Résolution CM/ResDH(2007)44[1]
Exécution des arrêts de la Cour européenne des Droits de l'Homme
dans l'affaire Kress contre la France et dans 5 autres affaires relatives au
droit à un procès équitable devant le Conseil d'Etat
(participation du commissaire de Gouvernement au délibéré)
Kress, requête no 39594/98, arrêt du 7 juin 2001 – Grande Chambre
APBP, requête no 38436/97, arrêt du 21 mars 2002, définitif le 21 juin 2002
Immeubles groupe Kosser, requête no 38748/97, arrêt du 21 mars 2002, définitif le 21 juin2002
Théraube, requête no 44565/98, arrêt du 10 octobre 2002, définitif le 21 mai 2003
Marie Louise Loyen et autres, requête no 55929/00, arrêt du 5 juillet 2005, définitif le 5 octobre 2005
Maisons Traditionnelles, requête no 68397/01, arrêt du 4 octobre 2005, définitif le 4 janvier 2006
Le Comité des Ministres, en vertu de l'article 46, paragraphe 2, de la Convention pour la sauvegarde des Droits de l'Homme et des Libertés fondamentales, qui prévoit que le Comité contrôle l'exécution des arrêts définitifs de la Cour européenne des Droits de l'Homme (ci-après nommées « la Convention » et “ la Cour »),
Vu les arrêts transmis par la Cour au Comité des Ministres une fois définitifs ;
Rappelant que la violation de la Convention constatées par la Cour dans ces affaires concerne une atteinte au droit à un procès équitable en raison de la participation du commissaire du Gouvernement au délibéré du Conseil d'Etat (voir détails dans l'Annexe) et que les affaires Kress et Maisons Traditionnelles concernent en outre la durée excessive de procédures devant des juridictions administratives (violations de l'article 6, paragraphe 1) ;
Ayant invité le gouvernement de l'Etat défendeur à l'informer des mesures prises suite aux arrêts de la Cour, eu égard à l'obligation qu'a la France de s'y conformer selon l'article 46, paragraphe 1, de la Convention ;
Ayant examiné les informations transmises par le gouvernement conformément aux Règles du Comité pour l'application de l'article 46, paragraphe 2, de la Convention ;
S'étant assuré que l'Etat défendeur a versé aux parties requérantes la satisfaction équitable prévue dans les arrêts (voir détails dans l'Annexe),
Rappelant que les constats de violation par la Cour exigent, outre le paiement de la satisfaction équitable octroyée dans ses arrêts, l'adoption par l'Etat défendeur, si nécessaire :
- de mesures individuelles mettant fin aux violations et en effaçant les conséquences, si possible par restitutio in integrum; et
- de mesures générales, permettant de prévenir des violations semblables ;
Ayant examiné les mesures prises par l'Etat défendeur à cet effet, dont les détails figurent en Annexe,
DECLARE qu'il a rempli ses fonctions en vertu de l'article 46, paragraphe 2, de la Convention dans les présentes affaires et DECIDE d'en clore l'examen.

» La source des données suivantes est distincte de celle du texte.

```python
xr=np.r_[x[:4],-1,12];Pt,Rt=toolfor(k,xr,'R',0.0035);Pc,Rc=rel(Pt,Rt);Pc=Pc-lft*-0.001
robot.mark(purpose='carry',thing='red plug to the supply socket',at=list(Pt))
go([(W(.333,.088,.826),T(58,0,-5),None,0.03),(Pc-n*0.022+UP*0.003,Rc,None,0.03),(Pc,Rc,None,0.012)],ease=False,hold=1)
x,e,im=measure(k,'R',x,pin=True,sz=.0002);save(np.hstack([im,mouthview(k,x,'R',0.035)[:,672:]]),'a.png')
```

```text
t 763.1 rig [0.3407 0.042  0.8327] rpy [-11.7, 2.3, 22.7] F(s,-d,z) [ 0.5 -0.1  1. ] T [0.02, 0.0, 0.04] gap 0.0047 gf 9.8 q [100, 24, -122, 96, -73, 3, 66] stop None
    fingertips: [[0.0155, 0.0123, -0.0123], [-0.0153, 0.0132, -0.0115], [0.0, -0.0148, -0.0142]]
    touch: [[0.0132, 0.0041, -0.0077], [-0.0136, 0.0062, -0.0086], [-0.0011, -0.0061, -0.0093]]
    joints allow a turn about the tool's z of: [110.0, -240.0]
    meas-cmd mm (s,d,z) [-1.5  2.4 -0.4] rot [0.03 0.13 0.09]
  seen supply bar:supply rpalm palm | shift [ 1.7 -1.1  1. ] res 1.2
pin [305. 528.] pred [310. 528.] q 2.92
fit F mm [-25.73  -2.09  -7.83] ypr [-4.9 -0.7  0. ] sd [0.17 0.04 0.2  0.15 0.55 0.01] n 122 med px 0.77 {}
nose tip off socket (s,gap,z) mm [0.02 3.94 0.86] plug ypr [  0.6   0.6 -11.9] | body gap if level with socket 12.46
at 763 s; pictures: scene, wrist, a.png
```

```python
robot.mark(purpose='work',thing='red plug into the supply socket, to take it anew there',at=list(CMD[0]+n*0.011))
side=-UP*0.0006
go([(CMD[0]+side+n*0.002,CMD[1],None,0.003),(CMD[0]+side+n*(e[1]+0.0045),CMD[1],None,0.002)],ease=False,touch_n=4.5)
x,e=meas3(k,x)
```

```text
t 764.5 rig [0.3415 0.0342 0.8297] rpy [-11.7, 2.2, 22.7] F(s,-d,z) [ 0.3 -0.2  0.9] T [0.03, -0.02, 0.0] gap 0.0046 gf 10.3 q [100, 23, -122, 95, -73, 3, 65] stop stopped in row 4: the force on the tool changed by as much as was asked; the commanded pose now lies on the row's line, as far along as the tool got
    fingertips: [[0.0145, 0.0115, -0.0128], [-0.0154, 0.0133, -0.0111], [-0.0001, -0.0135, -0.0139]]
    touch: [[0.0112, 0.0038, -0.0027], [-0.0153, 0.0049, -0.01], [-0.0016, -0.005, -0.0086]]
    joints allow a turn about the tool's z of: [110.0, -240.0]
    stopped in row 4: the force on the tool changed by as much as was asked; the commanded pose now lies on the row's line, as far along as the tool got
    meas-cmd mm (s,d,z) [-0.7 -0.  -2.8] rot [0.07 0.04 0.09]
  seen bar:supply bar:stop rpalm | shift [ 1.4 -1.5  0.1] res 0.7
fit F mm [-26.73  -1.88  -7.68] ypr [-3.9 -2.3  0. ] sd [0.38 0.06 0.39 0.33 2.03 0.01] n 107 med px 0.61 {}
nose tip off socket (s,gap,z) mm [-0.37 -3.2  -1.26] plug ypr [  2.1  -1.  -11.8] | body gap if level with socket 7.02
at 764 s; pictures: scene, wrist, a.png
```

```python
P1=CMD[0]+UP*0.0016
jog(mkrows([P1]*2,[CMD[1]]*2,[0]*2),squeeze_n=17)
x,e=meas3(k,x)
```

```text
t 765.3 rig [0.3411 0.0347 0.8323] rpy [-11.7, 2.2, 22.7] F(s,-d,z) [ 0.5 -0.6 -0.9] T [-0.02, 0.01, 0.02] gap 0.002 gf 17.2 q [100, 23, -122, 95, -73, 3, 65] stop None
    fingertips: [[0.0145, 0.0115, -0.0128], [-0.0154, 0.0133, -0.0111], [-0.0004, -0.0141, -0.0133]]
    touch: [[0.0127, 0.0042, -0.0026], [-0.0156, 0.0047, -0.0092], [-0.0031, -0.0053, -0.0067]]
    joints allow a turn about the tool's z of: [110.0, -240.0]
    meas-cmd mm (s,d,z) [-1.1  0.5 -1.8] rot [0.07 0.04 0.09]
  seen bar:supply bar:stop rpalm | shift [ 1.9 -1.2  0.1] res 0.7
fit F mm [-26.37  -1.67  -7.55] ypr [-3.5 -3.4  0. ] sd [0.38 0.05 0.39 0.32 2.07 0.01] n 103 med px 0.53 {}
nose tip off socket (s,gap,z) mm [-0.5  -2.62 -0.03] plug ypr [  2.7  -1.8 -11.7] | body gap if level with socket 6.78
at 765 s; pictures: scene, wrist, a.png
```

Annexe à la Résolution CM/ResDH(2007)44
Information sur les mesures prises afin de se conformer aux arrêts dans l'affaire Kress contre la France et dans 5 autres affaires relatives au
droit à un procès équitable devant le Conseil d'Etat
Résumé introductif des affaires
Ces affaires concernent une atteinte au droit à un procès équitable en raison de la participation du Commissaire du Gouvernement au délibéré du Conseil d'Etat (violations de l'article 6, paragraphe 1). La Cour européenne a considéré, en se référant à la théorie des apparences, que l'assistance technique du Commissaire du Gouvernement lors du délibéré (le commissaire du Gouvernement étant le dernier à avoir vu et étudié le dossier, il serait à même pendant les délibérations de répondre à toute question qui lui serait éventuellement posée sur l'affaire) « est à mettre en balance avec l'intérêt supérieur du justiciable qui doit avoir la garantie que le commissaire du Gouvernement ne puisse pas, par sa présence, exercer une certaine influence sur l'issue du délibéré ».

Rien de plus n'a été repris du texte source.